Todos estes sentidos colaboram na formação de uma poesia cheia de descritivo, em que abundam as anotações de toda a ordem, que surgem ao sabor dos seus pensamentos e, sobretudo, ao sabor do seu vaguear pelas ruas ou pelos campos. Factor impressionista este, em que os mais variados assuntos e quadros se nos deparam, numa poesia de carácter deambulatório. E, na verdade, observámos que Cesário Verde se equipara, pelo seu estilo, aos escritores impressionistas:
Série de substantivos sem verbo a ligá-los à frase antecedente, abundância de construções nominais, formas durativas dos verbos que melhor exprimem uma acção prolongada no tempo, fundas pausas no interior dos versos são, juntamente com outros factos que anotámos, factores expressivos do estilo impressionista.
Reparámos na adjectivação variadíssima do “LIVRO”, com alianças, cheias de sabor e imprevisto, de um adjectivo de ordem moral com um adjectivo de ordem física, formando aquilo a que Carlos Bousoño chama "ruptura do sistema" e que transmitem uma realidade mais complexa, numa concisão vocabular enriquecida em ambiguidade, e onde, igualmente, se encaixam a hipálage, a sinestesia e outros processos.
Estudámos ainda outros aspectos, como por exemplo a colocação dos adjectivos na frase e a sua função como factor rítmico e musical. Descobrimos assim que Cesário não é só o artista de imaginação poderosa, capaz de formar as imagens mais expressivas, tiradas do mundo real. É também artista pela harmonia com que dispõe as palavras no verso, obedecendo a um sentido rítmico em consonância com a mensagem expressa.. Melhor o verificámos ainda quando estudámos a versificação, de uma musicalidade específica, revelada no jogo das vogais tónicas ou no paralelismo acentual dos hemistíquios, no caso dos alexandrinos, e no processo onomatopaico tão actual, em jogos de sons sugestivos de estados de alma ou de ruídos físicos.
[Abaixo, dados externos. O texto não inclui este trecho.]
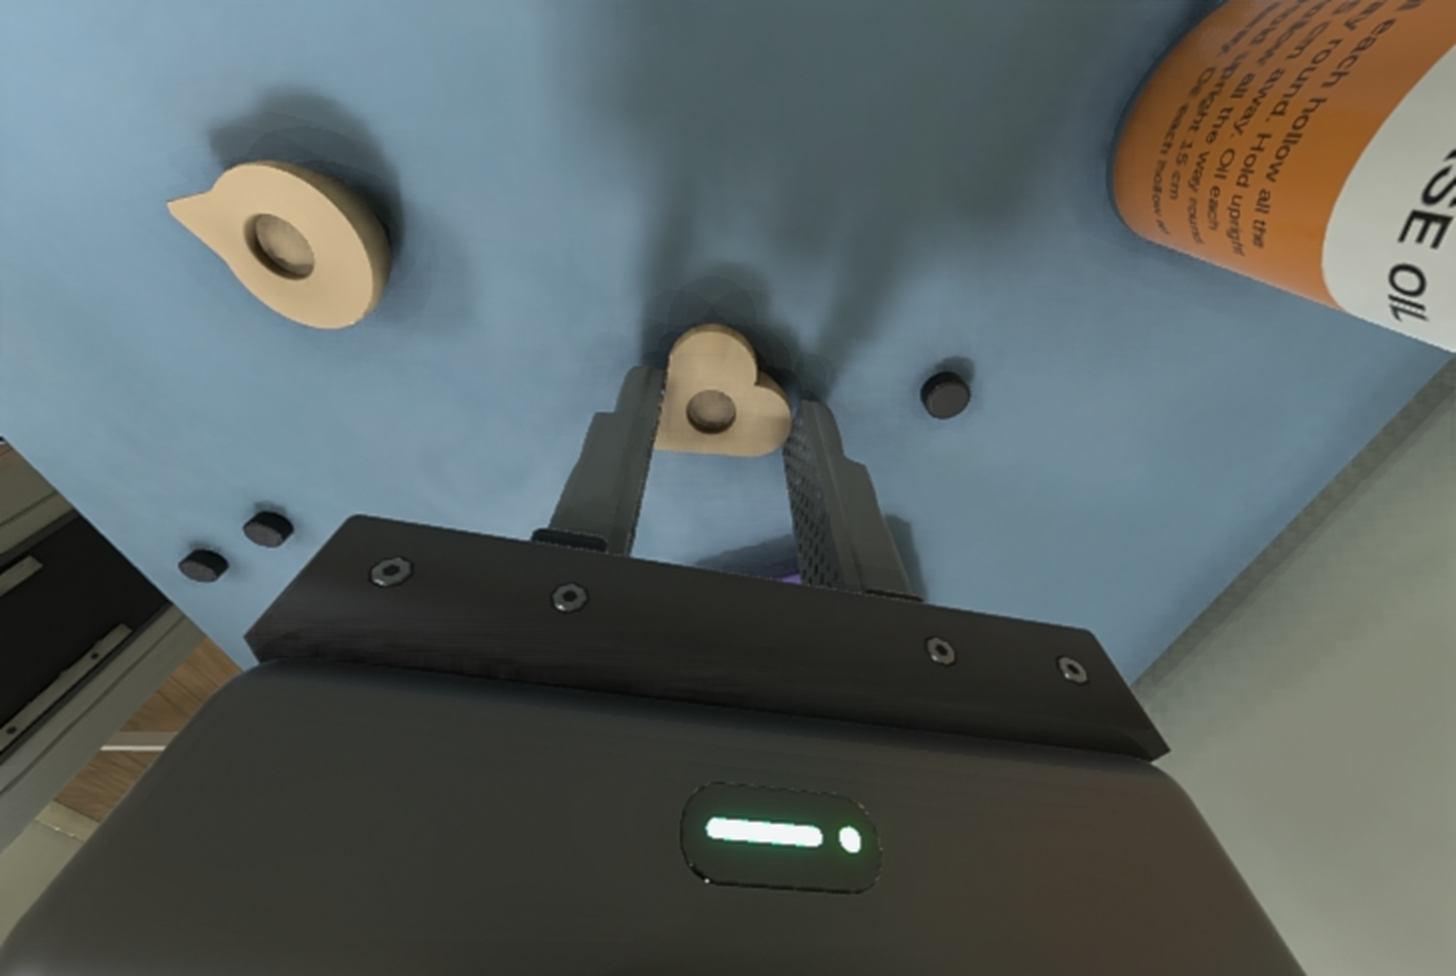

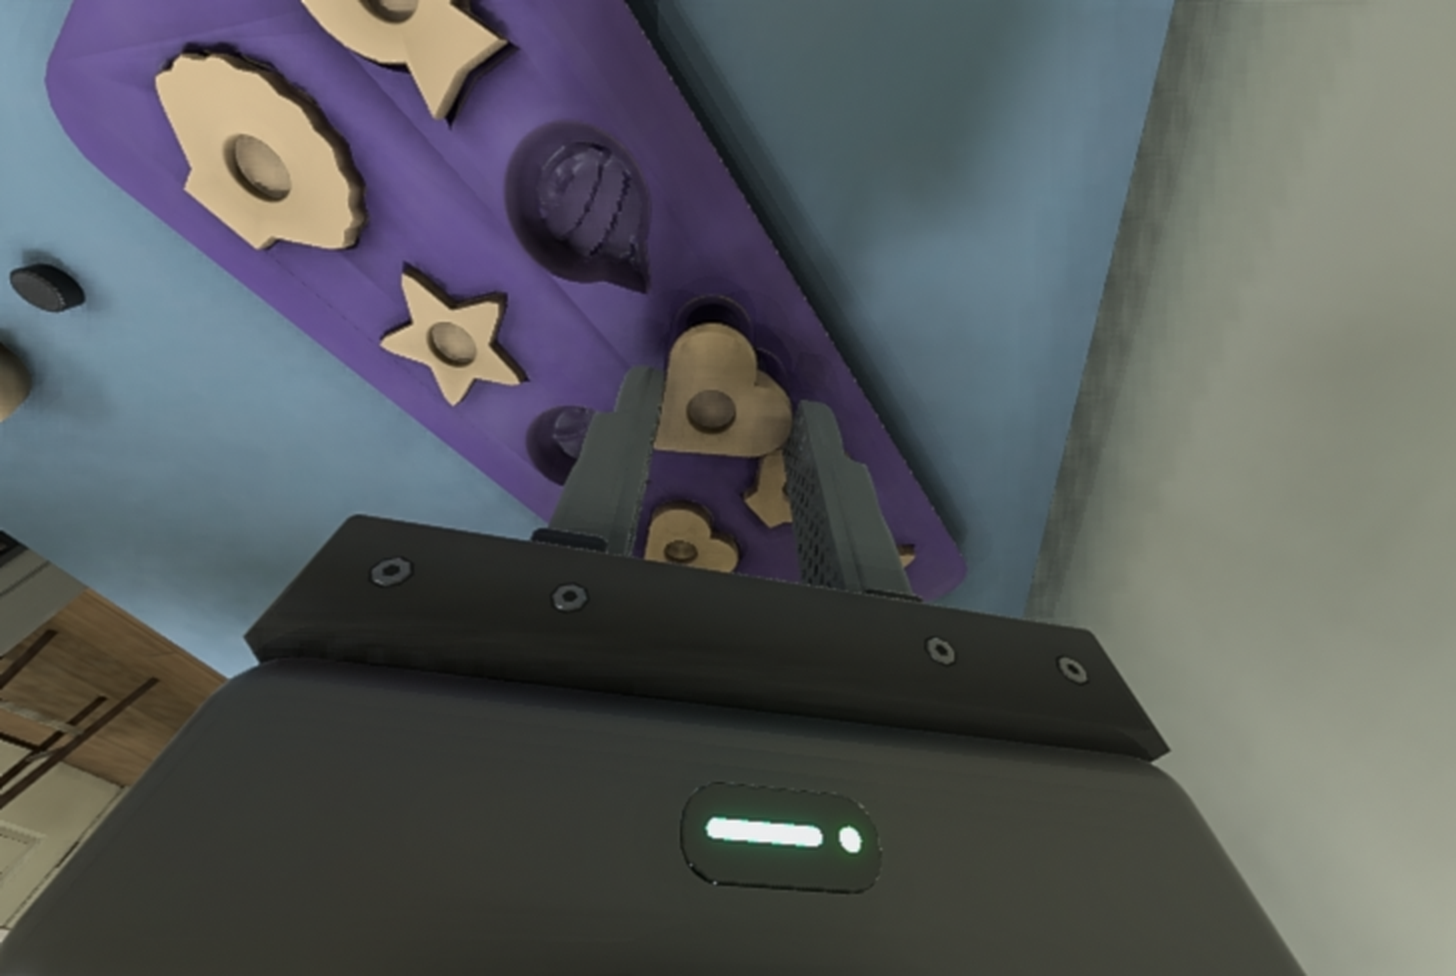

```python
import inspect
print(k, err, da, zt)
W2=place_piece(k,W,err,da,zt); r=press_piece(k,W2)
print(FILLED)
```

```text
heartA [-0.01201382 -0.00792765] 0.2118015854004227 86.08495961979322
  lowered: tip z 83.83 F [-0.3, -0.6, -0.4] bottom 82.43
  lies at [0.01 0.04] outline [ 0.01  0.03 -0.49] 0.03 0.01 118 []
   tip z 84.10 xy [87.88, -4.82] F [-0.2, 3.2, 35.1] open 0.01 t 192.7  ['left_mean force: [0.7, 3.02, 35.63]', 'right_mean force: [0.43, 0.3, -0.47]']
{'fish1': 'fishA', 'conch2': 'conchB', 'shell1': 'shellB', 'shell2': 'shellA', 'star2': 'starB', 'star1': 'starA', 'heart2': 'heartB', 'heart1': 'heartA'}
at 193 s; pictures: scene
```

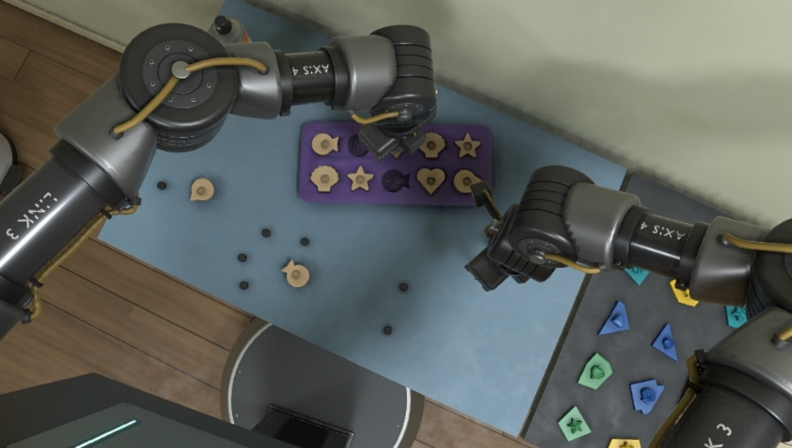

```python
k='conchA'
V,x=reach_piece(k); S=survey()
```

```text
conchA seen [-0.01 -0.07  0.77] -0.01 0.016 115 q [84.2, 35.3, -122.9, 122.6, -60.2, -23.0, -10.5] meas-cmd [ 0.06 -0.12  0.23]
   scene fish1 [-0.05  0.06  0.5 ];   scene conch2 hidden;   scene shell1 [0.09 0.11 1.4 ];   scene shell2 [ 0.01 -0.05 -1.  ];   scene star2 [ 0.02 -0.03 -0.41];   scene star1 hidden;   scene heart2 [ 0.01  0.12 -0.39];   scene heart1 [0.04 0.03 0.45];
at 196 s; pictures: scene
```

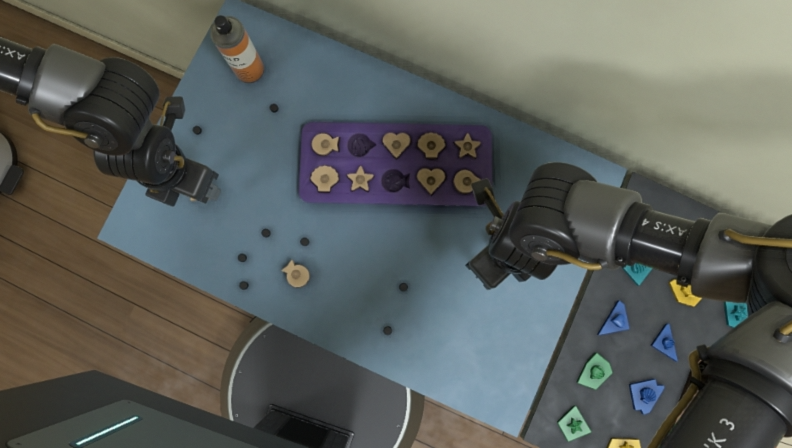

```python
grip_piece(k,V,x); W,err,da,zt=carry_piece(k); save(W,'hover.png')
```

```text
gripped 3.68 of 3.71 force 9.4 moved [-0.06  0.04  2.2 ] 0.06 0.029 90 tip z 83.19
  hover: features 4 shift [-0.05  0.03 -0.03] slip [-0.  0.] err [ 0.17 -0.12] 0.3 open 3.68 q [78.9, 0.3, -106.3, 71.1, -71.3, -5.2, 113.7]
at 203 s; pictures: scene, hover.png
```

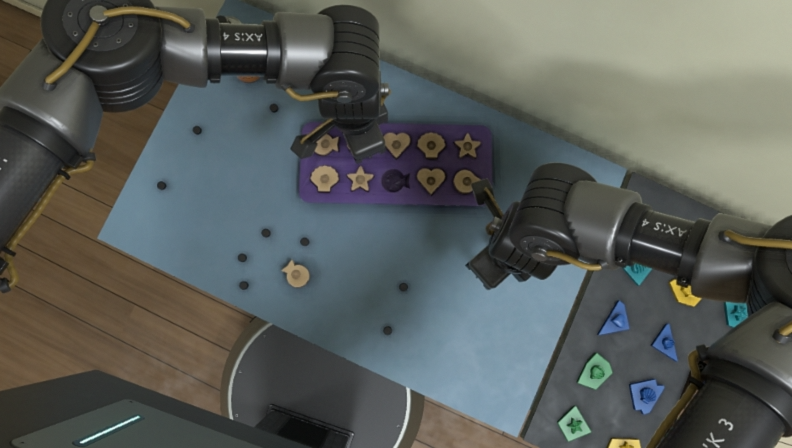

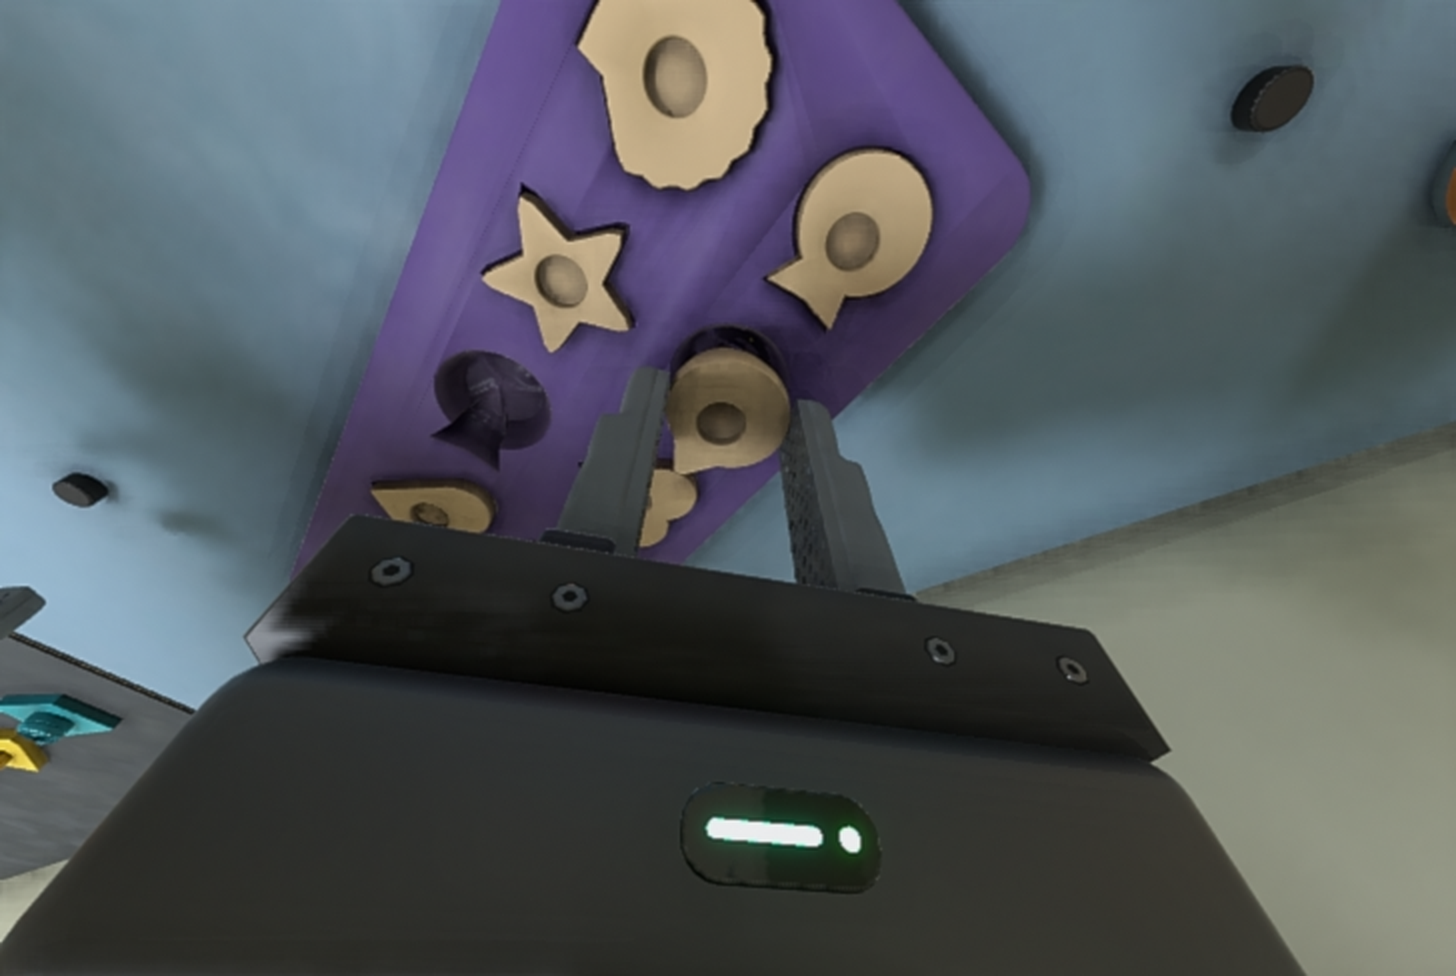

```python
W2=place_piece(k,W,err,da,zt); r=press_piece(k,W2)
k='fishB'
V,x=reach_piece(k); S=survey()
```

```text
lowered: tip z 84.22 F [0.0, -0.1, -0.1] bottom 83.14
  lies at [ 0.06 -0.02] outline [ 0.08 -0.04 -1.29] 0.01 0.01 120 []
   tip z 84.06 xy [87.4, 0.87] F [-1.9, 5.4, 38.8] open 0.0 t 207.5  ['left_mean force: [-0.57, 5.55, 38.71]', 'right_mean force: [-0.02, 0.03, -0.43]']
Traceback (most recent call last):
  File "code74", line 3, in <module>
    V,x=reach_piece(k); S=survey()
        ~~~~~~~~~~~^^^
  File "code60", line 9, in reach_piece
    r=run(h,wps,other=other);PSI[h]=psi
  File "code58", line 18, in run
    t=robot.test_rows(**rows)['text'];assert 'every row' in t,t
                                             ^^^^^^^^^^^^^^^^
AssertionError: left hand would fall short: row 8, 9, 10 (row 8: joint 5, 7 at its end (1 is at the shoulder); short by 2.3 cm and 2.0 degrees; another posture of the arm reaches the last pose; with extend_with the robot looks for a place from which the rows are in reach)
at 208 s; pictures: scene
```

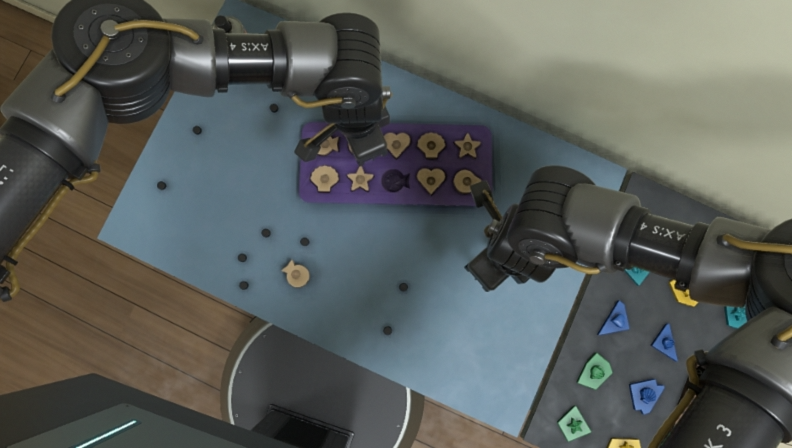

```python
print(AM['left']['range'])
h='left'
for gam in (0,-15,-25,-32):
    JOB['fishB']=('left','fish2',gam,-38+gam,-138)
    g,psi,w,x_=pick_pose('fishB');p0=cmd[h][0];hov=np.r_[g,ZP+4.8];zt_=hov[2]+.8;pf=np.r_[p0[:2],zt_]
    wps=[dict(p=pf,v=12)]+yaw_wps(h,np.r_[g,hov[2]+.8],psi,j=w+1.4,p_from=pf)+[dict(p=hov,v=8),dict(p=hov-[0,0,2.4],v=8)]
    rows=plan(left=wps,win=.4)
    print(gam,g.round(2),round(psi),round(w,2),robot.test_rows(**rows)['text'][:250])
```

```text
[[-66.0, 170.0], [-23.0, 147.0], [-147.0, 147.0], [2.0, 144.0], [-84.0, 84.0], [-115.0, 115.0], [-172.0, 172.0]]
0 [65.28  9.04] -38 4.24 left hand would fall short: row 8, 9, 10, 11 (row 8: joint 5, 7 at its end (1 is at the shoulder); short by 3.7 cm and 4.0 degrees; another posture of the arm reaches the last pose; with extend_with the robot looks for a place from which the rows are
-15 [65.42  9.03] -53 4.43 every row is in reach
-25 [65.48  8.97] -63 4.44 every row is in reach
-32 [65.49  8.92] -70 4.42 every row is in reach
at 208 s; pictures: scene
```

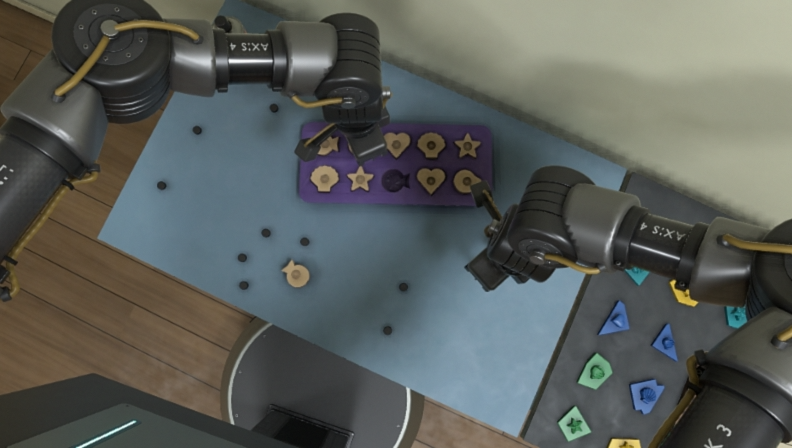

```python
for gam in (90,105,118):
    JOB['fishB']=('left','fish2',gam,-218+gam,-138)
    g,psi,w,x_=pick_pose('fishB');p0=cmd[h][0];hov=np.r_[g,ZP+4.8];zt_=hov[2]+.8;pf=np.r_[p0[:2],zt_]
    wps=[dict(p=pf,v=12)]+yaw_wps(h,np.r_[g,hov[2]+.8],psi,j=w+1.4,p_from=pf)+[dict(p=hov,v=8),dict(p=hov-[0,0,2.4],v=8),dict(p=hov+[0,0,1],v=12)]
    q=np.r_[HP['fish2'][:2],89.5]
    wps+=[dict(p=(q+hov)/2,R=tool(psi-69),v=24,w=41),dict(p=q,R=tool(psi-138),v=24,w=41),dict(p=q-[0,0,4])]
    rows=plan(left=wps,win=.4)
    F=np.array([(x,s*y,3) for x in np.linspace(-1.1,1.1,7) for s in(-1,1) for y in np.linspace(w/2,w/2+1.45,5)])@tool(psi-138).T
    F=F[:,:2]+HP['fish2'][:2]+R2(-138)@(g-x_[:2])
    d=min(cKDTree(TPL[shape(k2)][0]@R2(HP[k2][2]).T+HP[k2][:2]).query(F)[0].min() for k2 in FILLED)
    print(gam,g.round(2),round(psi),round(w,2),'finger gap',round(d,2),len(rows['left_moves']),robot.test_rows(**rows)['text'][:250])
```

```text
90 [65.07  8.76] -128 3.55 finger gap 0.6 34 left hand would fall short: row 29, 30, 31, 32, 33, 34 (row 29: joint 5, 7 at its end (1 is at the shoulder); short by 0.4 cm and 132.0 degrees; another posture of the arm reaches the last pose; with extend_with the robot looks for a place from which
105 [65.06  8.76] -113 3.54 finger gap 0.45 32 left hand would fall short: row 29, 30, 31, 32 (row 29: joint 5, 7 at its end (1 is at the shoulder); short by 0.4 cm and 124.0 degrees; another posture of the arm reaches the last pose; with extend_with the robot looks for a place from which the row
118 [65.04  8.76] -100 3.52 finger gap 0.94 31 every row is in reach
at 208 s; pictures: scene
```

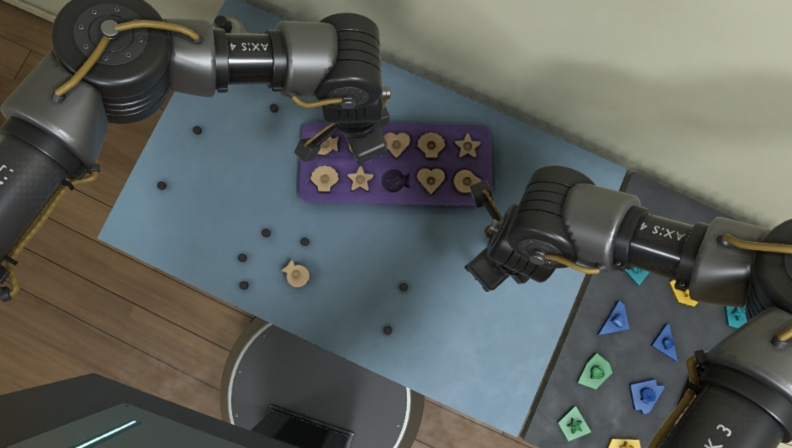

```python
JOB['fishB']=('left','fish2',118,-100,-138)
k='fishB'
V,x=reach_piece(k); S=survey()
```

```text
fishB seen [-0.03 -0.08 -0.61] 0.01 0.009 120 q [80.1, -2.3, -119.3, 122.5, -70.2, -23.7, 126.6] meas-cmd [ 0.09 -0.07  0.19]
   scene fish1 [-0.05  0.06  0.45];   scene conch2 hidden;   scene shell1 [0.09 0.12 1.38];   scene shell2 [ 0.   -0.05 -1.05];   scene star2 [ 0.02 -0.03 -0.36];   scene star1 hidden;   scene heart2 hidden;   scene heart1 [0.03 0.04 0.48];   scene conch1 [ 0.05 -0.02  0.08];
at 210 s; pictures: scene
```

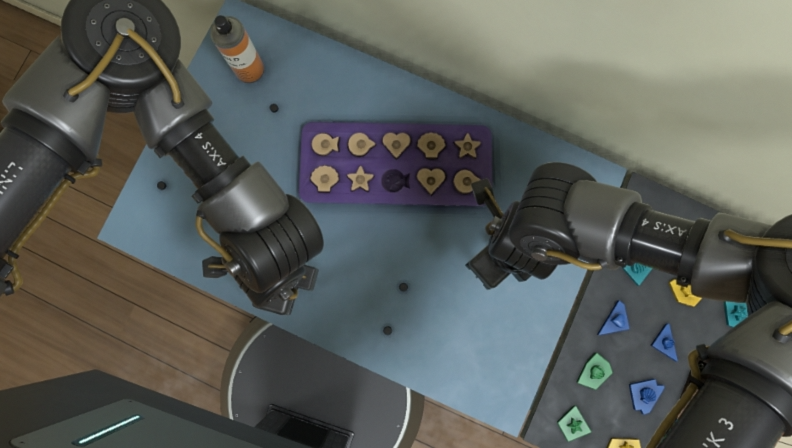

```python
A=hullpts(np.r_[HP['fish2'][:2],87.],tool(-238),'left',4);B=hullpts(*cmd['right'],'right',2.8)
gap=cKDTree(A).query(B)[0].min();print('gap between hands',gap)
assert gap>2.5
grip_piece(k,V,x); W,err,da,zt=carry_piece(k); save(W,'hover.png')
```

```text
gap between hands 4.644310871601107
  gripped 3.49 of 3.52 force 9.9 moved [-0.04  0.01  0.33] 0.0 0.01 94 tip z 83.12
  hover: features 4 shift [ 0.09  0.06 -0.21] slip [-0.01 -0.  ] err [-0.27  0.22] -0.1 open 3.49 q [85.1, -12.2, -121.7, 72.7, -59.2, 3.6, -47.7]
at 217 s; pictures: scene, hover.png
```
Enfim, ao longo deste estudo pudemos ir focando as várias facetas do humorismo de Cesário, que se manifestam ora por exageros hiperbólicos, ora por requintes de expressão, que levam sempre o tom irónico, ou, pelo contrário, o "pingo de sebo" lançado sobre uma superfície sem mancha, isto é, um termo grosseiro atirado para junto de uma descrição cheia de elegância. Outros aspectos do seu estilo revelaram-nos ainda como o sentido da ironia ou do sarcasmo é um poderoso agente dos seus versos.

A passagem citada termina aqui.